EVERY DOG CAN HAVE HIS DAY IN COURT: THE USE OF ANIMALS AS DEMONSTRATIVE EXHIBITS

By: Kyle R. Kroll, Volume 100 Online Managing Editor

In Bhogaita v. Altamonte, the Eleventh Circuit recently decided whether to allow a dog in the courtroom as a demonstrative exhibit.[1] Although the case presented many serious issues regarding the Fair Housing Act (FHA), this author believes it will be cited most frequently by pet owners for its animal-friendly evidentiary holding. The evidentiary issues in the case centered on the court’s power to admit evidence and to use discretion to not exclude evidence under Fed. R. Evid. 403. The Eleventh Circuit affirmed the admission of a dog as a demonstrative exhibit in the courtroom and on the stand. Quickly dispensing with the appellant’s argument that the dog’s presence was unfairly prejudicial—an argument that seems to at least pass the proverbial sniff test—the panel held that the trial judge did not abuse its discretion.[2]
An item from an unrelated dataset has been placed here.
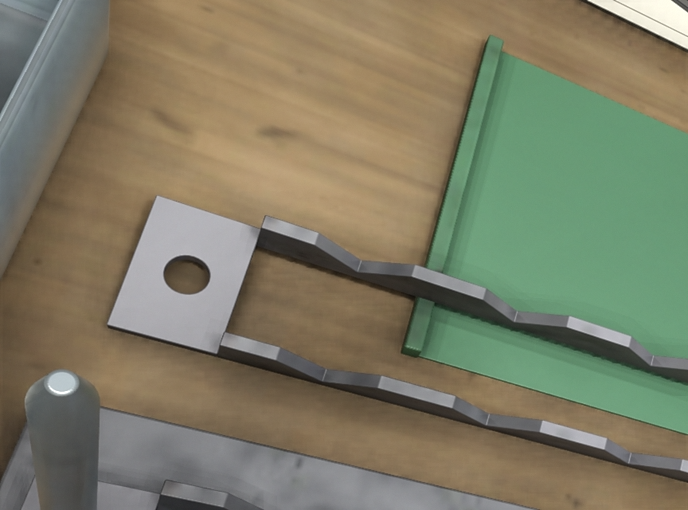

The Bhogaita case prompts important questions about whether courts should continue to admit animals as demonstrative exhibits. Furthermore, the Eleventh Circuit’s brief discussion of the matter left much to be desired; it ignored strong arguments that animal exhibits should be excluded for cumulativeness, unfair prejudice, or irrelevance. This article aims to challenge the Eleventh Circuit’s cursory examination of this interesting evidentiary question. After evaluating these arguments, it appears that there is very little reason to admit an animal as a live demonstrative exhibit in the courtroom and that there are many risks in doing so.

Demonstrative Exhibits and Animals in the Courtroom

Demonstrative exhibits are materials that represent actual or real things on disputed factual issues. They are not materials that have a direct or indirect part in the controversy of a case, such as a smoking gun, for example.[3] Rather, demonstrative exhibits merely help a fact-finder visualize or understand other, real evidence by referring to it or replicating it. For example, the presence of a dog might indirectly show the necessity of the dog’s presence to keep someone calm; the dog itself cannot be real evidence of that necessity, but its presence may be demonstrative of the same.
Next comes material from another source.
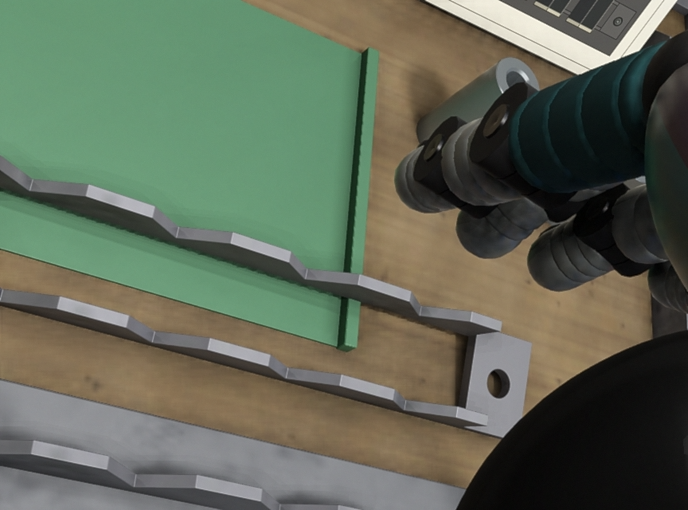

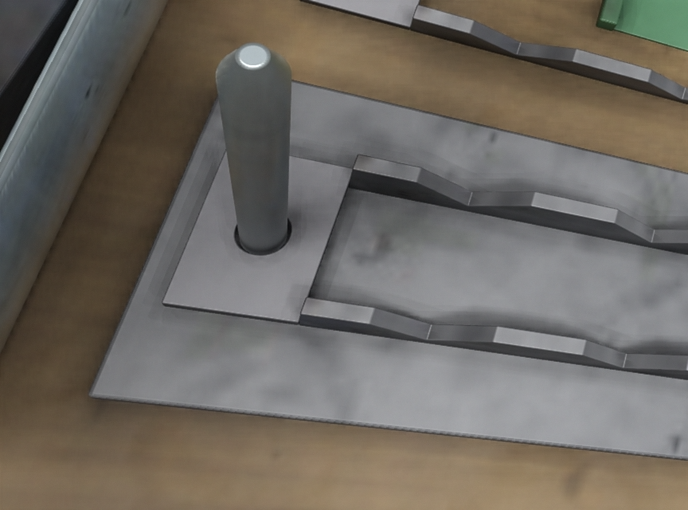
Before a demonstrative exhibit is admissible, there must be sufficient evidence to support a finding that the exhibit is what the proponent claims it is (that the demonstrative exhibit truly references or replicates something).[4] Usually, this foundation is established by witness testimony.[5] But even if an exhibit can be authenticated, it must also be relevant by tending to make a fact of consequence more or less probable.[6] Most importantly, the exhibit must assist the trier of fact in understanding testimony or some other evidence in the case.[7] It must showcase, illustrate, or clarify evidence; this is its primary function.[8]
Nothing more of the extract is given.